Questionado pelos jornalistas sobre como é que esta decisão pode influenciar o curso das negociações com o Irão, Donald Trump respondeu, no seu estilo, que não quer saber, acrescentando: "Se não voltarem a negociar, não quero saber, por mim tudo bem".
No fim-de-semana, delegações do Irão, chefiadas pelo presidente do Parlamento, Mohammad Bagher Ghalibaf, e pelo ministro dos Negócios Estrangeiros, Abbas Araghchi, e dos EUA, liderada pelo vice-Presidente JD Vance, reuniram durante mais de 20 horas em Islamabad, Paquistão, para desenhar os termos de uma paz longeva, mas falharam nesse propósito.
Trump e Vance justificaram o insucesso das conversações com a recusa do Irão em ceder em pontos fulcrais, como a questão do enriquecimento do urânio e na questão do Estreito de Ormuz, enquanto a parte iraniana sublinhava "alguns aspectos onde as duas partes se aproximaram" mas sem as especificar, apontando para novas etapas negociais no futuro.
Uma das possibilidades para nova ronda negocial é Moscovo, depois de o Presidente russo, Vladimir Putin, se ter disponibilizado a mediar futuros encontros entre norte-americanos e iranianos.

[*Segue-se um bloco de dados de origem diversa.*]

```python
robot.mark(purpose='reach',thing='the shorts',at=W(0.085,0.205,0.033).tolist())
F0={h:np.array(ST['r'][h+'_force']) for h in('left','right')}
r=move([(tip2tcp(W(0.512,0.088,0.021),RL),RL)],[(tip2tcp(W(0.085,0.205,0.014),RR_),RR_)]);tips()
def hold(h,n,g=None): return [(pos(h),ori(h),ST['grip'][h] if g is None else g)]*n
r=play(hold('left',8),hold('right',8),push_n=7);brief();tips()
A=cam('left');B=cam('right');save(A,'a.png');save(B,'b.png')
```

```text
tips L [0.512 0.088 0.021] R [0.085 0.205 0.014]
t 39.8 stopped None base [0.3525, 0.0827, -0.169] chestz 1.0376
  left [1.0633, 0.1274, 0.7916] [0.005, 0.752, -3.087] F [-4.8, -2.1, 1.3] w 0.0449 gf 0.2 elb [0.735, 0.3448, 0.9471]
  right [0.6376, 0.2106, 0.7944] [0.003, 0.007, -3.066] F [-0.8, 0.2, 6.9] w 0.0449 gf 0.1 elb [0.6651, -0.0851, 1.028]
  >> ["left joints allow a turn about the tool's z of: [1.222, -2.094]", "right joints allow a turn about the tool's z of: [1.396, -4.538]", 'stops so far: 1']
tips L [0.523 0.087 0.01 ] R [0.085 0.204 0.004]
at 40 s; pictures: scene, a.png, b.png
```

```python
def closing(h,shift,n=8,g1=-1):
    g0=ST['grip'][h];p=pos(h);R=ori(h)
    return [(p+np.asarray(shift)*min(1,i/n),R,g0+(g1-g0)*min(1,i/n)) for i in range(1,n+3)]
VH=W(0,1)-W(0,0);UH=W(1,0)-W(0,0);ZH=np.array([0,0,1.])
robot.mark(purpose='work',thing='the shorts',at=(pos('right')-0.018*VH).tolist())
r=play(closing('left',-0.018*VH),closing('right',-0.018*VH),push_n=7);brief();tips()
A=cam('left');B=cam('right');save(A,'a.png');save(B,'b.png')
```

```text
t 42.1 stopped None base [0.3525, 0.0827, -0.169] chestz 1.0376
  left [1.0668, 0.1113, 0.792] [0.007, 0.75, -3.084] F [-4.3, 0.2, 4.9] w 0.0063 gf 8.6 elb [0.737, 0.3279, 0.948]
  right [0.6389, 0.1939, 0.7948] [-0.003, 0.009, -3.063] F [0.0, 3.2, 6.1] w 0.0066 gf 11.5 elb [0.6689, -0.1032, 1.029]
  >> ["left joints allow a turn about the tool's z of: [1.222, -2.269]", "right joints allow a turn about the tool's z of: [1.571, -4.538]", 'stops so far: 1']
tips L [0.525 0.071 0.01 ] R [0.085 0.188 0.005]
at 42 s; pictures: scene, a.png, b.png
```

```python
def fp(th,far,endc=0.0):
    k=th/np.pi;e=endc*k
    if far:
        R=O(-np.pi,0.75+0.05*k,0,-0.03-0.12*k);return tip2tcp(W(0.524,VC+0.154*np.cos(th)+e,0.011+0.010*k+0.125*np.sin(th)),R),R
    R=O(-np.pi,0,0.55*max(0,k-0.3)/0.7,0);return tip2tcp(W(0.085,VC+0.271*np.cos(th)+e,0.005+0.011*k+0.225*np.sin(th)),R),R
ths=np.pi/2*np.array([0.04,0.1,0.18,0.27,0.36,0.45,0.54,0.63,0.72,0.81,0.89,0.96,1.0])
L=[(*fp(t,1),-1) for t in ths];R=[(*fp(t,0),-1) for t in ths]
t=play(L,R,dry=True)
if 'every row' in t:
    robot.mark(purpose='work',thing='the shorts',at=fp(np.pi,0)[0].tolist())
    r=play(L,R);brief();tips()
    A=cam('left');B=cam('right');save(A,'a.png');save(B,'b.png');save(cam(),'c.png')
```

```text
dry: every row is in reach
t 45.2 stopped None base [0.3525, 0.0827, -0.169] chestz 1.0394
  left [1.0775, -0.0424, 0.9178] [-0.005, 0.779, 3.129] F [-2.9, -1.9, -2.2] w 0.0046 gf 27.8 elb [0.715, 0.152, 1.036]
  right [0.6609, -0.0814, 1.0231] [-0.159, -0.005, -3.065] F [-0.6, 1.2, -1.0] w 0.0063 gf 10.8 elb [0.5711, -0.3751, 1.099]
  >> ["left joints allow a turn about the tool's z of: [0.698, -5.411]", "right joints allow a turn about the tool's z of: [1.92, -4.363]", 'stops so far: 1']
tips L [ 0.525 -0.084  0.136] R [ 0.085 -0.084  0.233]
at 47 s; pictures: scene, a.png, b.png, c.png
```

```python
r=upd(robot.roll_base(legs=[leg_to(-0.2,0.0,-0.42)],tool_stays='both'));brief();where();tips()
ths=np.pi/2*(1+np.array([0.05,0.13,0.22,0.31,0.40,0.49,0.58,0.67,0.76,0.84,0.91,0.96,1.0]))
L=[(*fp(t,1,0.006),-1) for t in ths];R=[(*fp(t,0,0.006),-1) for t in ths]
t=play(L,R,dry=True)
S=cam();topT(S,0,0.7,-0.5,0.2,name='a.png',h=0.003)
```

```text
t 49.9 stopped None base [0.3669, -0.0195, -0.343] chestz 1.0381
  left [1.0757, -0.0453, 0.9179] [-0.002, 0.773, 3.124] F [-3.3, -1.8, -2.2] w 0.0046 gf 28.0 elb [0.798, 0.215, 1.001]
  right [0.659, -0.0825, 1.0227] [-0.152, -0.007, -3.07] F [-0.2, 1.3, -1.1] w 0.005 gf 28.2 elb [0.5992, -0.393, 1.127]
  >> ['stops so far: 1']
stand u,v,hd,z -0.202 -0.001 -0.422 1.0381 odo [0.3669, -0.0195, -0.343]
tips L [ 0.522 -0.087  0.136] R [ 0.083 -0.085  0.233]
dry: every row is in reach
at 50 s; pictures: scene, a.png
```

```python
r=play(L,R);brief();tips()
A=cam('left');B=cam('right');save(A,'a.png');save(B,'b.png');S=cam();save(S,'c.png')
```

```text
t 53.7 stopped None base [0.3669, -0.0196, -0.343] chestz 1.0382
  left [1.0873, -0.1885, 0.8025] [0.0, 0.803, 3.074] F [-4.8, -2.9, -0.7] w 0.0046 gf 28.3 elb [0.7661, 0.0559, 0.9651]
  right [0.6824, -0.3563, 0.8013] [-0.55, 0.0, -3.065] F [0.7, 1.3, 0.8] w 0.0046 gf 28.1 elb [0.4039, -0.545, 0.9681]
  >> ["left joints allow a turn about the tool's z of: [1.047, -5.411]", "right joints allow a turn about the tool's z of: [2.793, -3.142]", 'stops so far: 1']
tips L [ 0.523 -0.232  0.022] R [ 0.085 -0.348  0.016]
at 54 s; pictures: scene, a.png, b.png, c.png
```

Entretanto, à margem desta "guerrilha" negocial, onde as partes procuram pressionar o outro lado, sejam os EUA com o bloqueio sobre o bloqueio, ao Irão, seja o Irão com a resiliência que levará o preço da energia para patamares insustentáveis para a economia norte-americana, há uma outra frente onde os impactos podem resultar em catástrofe para milhões de pessoas.
Segundo o Programa das Nações Unidas para o Desenvolvimento (PNUD), esta situação no Golfo Pérsico está a gerar riscos existenciais para mais de 30 milhões de pessoas no imediato, em países de todo o mundo, que podem mergulhar na pobreza extrema ao serem sufocados pelo triplo choque do fraco crescimento, escassez energética e produção agrícola.
Além disso, em suspenso permanece a ameaça de Donald Trump sobre os negociadores iranianos, neste caso Mohammad-Bagher Ghalibaf, presidente do Parlamento, e Abbas Araghchi, chefe da diplomacia, quando este, na semana passada, escreveu na Truth Social, que só estavam vivos para poderem negociar, o que foi e é visto como uma clara ameaça de morte sobre aqueles que devem ou podem, chegar a um acordo com Washington.